Critical Reception: Atmosphere Over Clarity

Critics responding to Backrooms emphasize its capacity for sustained dread. According to Rotten Tomatoes’ review aggregate, the film’s opening seven minutes rank among “the most effective horror filmmaking of 2026,” featuring a second-act sequence that many reviewers classify as among the year’s most bone-chilling theatrical moments. The consensus acknowledges the film as “slow-burning” and “unnerving,” prioritizing visual language over exposition.

The 78% score reflects mixed critical enthusiasm. Positive reviews highlight Parsons’ directorial vision—oscillating between objective camera work and disorienting found-footage perspectives.

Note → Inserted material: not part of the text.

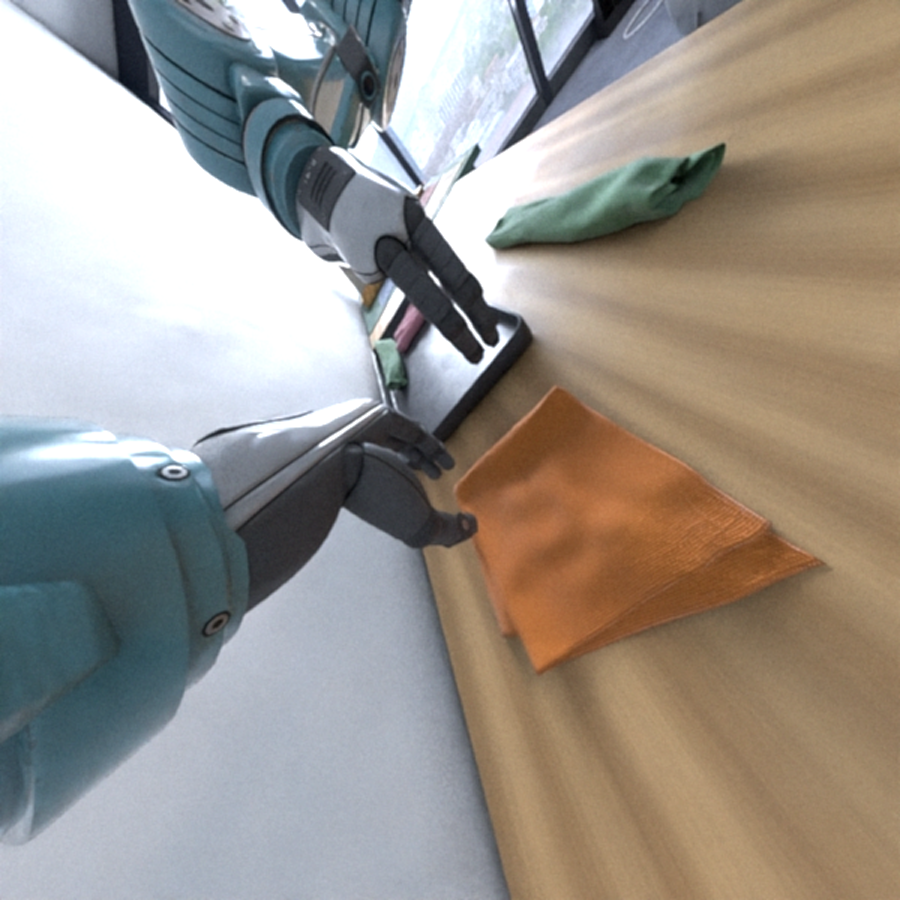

Empire Online described Backrooms as “a slow-burning, unnerving headscratcher.” The Guardian called it “icily disturbing horror that rewrites genre rulebook.” However, some critics noted pacing challenges and narrative ambiguity, with AP News characterizing it as “fitfully unsettling” rather than wholly convincing.

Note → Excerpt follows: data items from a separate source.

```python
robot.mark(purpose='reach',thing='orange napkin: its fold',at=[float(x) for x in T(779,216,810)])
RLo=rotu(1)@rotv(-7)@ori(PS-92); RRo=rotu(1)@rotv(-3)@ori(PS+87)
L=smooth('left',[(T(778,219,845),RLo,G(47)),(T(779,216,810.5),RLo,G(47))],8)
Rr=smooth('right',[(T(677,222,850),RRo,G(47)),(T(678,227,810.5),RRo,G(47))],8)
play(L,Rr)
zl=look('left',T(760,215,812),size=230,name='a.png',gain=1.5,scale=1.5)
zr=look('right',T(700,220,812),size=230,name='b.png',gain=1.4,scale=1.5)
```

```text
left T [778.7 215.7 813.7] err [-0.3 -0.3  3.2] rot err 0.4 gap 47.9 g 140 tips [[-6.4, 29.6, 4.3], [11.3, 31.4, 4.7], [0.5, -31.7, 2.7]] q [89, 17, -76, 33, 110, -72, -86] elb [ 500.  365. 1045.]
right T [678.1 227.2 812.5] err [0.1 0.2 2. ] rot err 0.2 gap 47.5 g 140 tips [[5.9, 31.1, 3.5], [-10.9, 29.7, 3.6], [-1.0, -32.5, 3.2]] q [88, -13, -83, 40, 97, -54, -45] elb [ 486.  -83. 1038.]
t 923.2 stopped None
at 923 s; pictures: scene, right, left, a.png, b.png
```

Comparing Scores: Backrooms in the 2026 Horror Landscape

Film Rotten Tomatoes Score Released
Backrooms (A24) 78% (36 reviews) May 29, 2026
Obsession (horror) TBA Early 2026
Death of a Unicorn (A24) 80% (15 reviews) May 2026
2026 Horror Average 65-75% Ongoing

Backrooms’ 78% score positions it above typical 2026 horror releases (averaging 65-75% on Rotten Tomatoes) but below specialty prestige horrors. The score indicates critical viability without universal acclaim—a “Fresh” rather than “Certified Fresh” rating. Box office tracking predicts a $40 million to $50 million domestic weekend opening, suggesting audiences are eager to experience Parsons’ theatrical interpretation.

“When Backrooms works, it’s an arresting triumph and one of the strongest debut features in years. The opening seven minutes are among the most effective horror filmmaking of the year. There is a second-act sequence that will likely stand as one of the most bone-chilling things you’ll see in a theater in all of 2026.”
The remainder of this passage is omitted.